E é disso, essencialmente, que se trata a aclamada Batman: a piada mortal, escrita por Alan Moore e ilustrada por Brian Bolland (que criou talvez a mais icônica imagem do Coringa), com cores de John Higgins. Até então, o Coringa era um homem sem passado. Nada se sabia da vida do Palhaço do Crime antes dele aparecer em Gotham City cometendo suas atrocidades e atormentando a vida de Batman. A obra de Alan Moore trata não só de criar uma origem, e conseqüentemente, uma dimensionalidade maior ao personagem, como de aproximá-lo do leitor. A partir daquele momento, o Coringa deixa de ser o vilão maniqueísta que até então fora, para se tornar um personagem mais humanizado, de forma que quase dá pra entender o porquê dele ser quem é e fazer o que faz. Mas estou me adiantando.

A piada mortal começa com uma visita de Batman ao Asilo Arkham, o sanatório para criminosos insanos de Gotham. O vigilante vai ao Asilo para visitar o Coringa, tentar conversar com o Palhaço do Crime e colocar um ponto final na longa história de ódio que existe entre esses dois homens. Para a surpresa do Homem Morcego, no entanto, o Coringa fugiu do Arkham e colocou outra pessoa em seu lugar. Quando descobre o ocorrido, Batman sai atrás do vilão.

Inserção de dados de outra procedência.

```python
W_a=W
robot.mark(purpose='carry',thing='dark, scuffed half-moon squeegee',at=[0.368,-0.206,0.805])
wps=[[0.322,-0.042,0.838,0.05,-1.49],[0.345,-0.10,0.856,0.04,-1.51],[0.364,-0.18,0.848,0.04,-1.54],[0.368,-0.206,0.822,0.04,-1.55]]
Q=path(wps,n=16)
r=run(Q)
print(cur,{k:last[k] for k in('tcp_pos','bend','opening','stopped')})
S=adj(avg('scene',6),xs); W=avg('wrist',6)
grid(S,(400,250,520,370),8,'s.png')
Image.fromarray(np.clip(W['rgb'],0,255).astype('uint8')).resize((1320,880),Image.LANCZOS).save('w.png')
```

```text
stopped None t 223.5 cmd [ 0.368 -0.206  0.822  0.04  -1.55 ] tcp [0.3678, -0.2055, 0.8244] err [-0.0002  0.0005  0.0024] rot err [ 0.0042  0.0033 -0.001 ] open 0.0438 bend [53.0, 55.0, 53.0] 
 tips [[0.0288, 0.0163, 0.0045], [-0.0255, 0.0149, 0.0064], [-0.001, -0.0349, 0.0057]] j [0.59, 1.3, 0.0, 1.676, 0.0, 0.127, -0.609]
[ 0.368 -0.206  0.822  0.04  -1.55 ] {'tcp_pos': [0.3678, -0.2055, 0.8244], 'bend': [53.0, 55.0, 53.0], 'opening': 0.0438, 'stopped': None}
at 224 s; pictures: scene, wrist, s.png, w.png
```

Enquanto isso, no entanto, o Coringa já está colocando seu plano à prova. Ele quer mostrar ao Batman que até mesmo a mais sã das pessoas pode enlouquecer. Assim, decide fazer uma visita ao comissário Gordon. Quando a filha adotiva do comissário, Bárbara (ex-Batgirl, atual Oráculo) atende a porta, recebe um tiro que parte sua coluna. Enquanto os comparsas do Coringa espancam o policial, o Palhaço do Crime despe Bárbara e tira diversas fotos dela naquela situação, com a coluna partida e, provavelmente, sofrendo algum outro tipo de abuso por parte do criminoso. (Isso, no entanto, não fica claro na trama e é apenas uma especulação da minha parte).

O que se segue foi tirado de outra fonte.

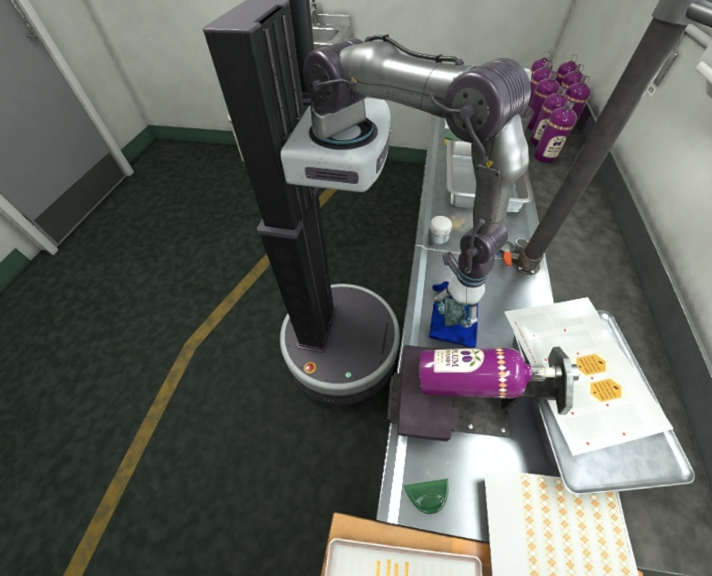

Com isso em mãos, o Coringa leva Jim para um parque de diversões, onde tortura o comissário psicologicamente, mostrando-o as fotos de Bárbara. Seu objetivo é enlouquecê-lo, provando a todos, especialmente ao Batman, que não é preciso muito - apenas uma grande tragédia pessoal - para que uma pessoa perca sua sanidade. E que é apenas isso que separa o vilão de todas as pessoas. Todas menos Batman. Afinal, segundo o criminoso, foi exatamente isso que fez com que Batman decidisse vestir a fantasia de um morcego e sair combatendo o crime nas ruas. Coisa que corresponde a mais pura verdade.

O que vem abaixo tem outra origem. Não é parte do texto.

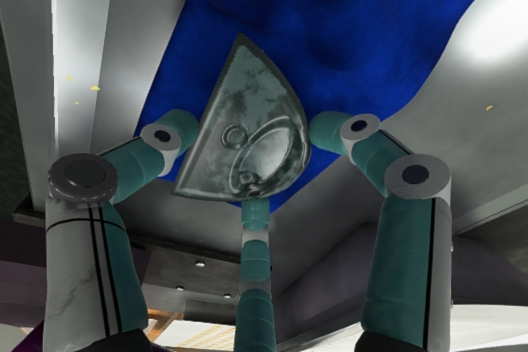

Paralelamente, vemos o "dia ruim" do Coringa. Ex-funcionário de uma fábrica química, o futuro Coringa era um comediante frustrado que decide cometer um crime para poder dar uma vida mais digna à sua esposa grávida e seu futuro filho. A idéia é que, se passando pelo criminoso Capuz Vermelho, ele leve dois criminosos mequetrefes através da fábrica química, com o objetivo de assaltar a empresa vizinha, uma fabricante de baralhos. As coisas começam a dar errado quando, no dia planejado para o assalto, sua esposa morre eletrocutada em um acidente doméstico. Sem motivos para seguir seu plano, o vilão acaba sendo coagido por seus novos sócios a se ater ao combinado. Na hora da ação, no entanto, os planos do bando são frustrados pelos seguranças da empresa e por Batman. Os dois criminosos são baleados enquanto que o homem que se passava pelo Capuz Vermelho acaba entrando em pânico ante a presença de Batman e pula em um tonel de produtos químicos. Sai de lá com a pele branca, os cabelos verdes, lábios vermelhos e completamente enlouquecido.

A piada mortal é uma história que quebra diversos paradigmas dos quadrinhos. Antigamente, a relação herói-vilão era simplista. O herói é a representação do Bem e, o vilão, a do Mal. Com o passar do tempo, especialmente depois da revolução proposta por Stan Lee, Jack Kirby e companhia na década de 60, essa relação mudou um pouco. O maniqueísmo e a relação Bem x Mal ainda estão lá, mas o herói deixa de ser um ser perfeito e passa a apresentar problemas e conflitos internos comuns à qualquer pessoa. O vilão, por sua vez, torna-se um ser um tanto quanto mais complexo, apesar de sua importância ainda se manter inferior à do herói. Mas ainda é ele, o vilão, que extrai do herói o que ele tem de melhor e faz com que ele supere seus limites no intuito de subjugar seu antagonista.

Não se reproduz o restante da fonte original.